O’Leary calls for more info on medical errors
Declaring that the solution to reducing medical errors rests with the free exchange of information about serious adverse events, the president of the Joint Commission on Accredita tion of Healthcare Organizations recently warned congressional investigators that patient safety will not be improved until Congress passes federal protections to encourage the sharing and use of this information.
Dennis O’Leary told three House subcommittees at a hearing on "Medical Errors: Improving Quality of Care and Consumer Information" that the Congress can have an immediate and dramatic effect in making health care safer.
"Fear of reprisals, public castigation, and loss of business continue to impede both reporting and the production of in-depth analyses of the root causes underlying medical errors. Rather than surfacing errors, our blame-and-punishment-oriented society drives them underground. Congress can make a critical contribution to solving this problem by passing legislation to address these legitimate fears," O’Leary said.
His remarks came before hearings conducted by the Committee on Commerce’s Subcommittee on Health and Environment and its Subcommittee on Oversight and Investigations, and by the Commit tee on Veterans’ Affairs’ Subcommittee on Health.
"We believe that the solution to reducing the number of medical errors resides in developing effective mechanisms for collecting, analyzing, and applying existing information," he said.
O’Leary noted that the Joint Commission’s efforts to track sentinel events and other medical errors has been severely constrained by the lack of statutory protections for the analysis of those events and the sharing of the findings with responsible quality oversight bodies.
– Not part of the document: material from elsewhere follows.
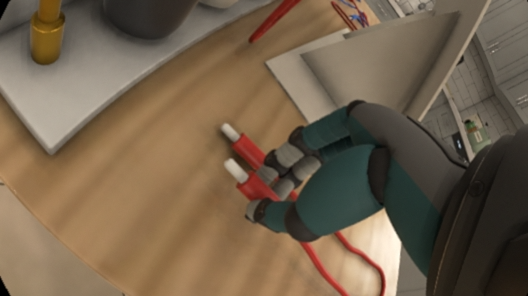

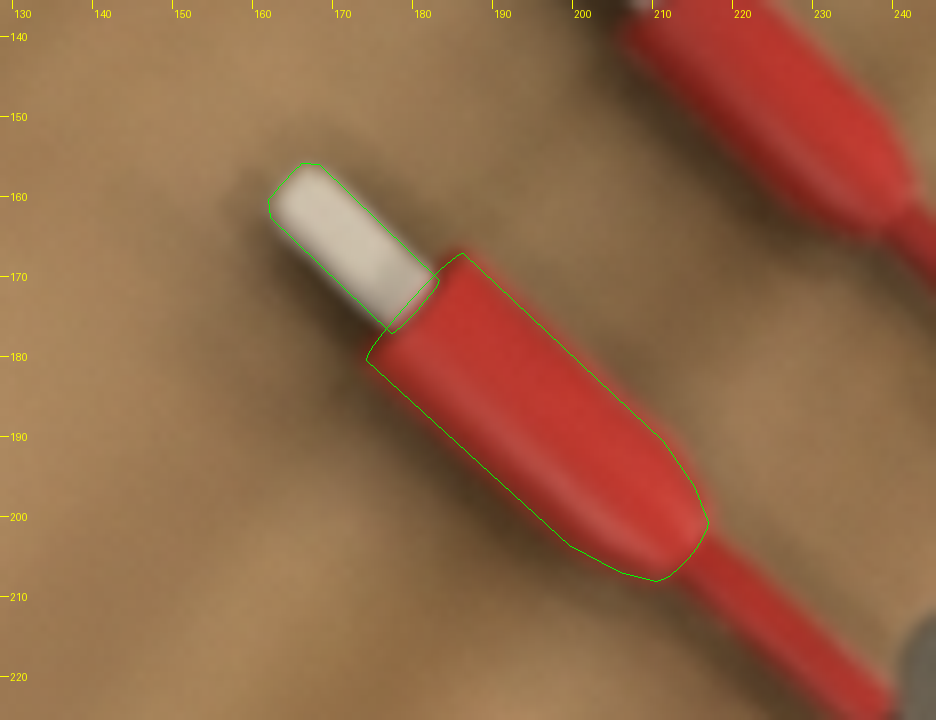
The Joint Commission’s sentinel event program contains the necessary elements for success, he said, but it demonstrates very clearly that no reporting system for serious errors can fulfill its objectives without congressional help.
O’Leary suggested that policy-makers view the Joint Commission’s sentinel event program as a "treasure trove of lessons learned" in designing any new program to promote error reduction. Specifically, he recommended that these elements must be part of any effective medical error report ing program:
• Pragmatic and standardized definition of reportable medical errors. Establishing uniform definitions is crucial in the effort to analyze and monitor errors. The Joint Commission further urges that any mandatory reporting system focus on the most serious adverse events.
• Requirement for in-depth analyses of medical errors. An intensive analysis of the causes underlying any serious error must be conducted to fully understand and prevent future adverse events. Those analyses should focus on systems and processes rather than individual performance, O’Leary said. A reporting system that stops with the report of the error itself is not a credible program and will not lead to future error prevention, he said.
• Creation of a protected environment for reporting and responding to errors. Federal legislative protection is necessary to ensure that information developed in response to a medical error — and shared with an accreditor or other reporting system — will be provided clear protections from disclosure. Without this protection, neither mandatory nor voluntary reporting programs will achieve their error-reduction goals.
• Sharing of error-related information with quality oversight bodies having a legitimate "need to know." Accrediting bodies, responsible government agencies, and other quality oversight entities must have full access to any error-related databases.
• Dissemination of lessons learned and best practices. To measurably improve patient safety, information gleaned from the analysis of serious adverse events must be widely disseminated throughout the health care community.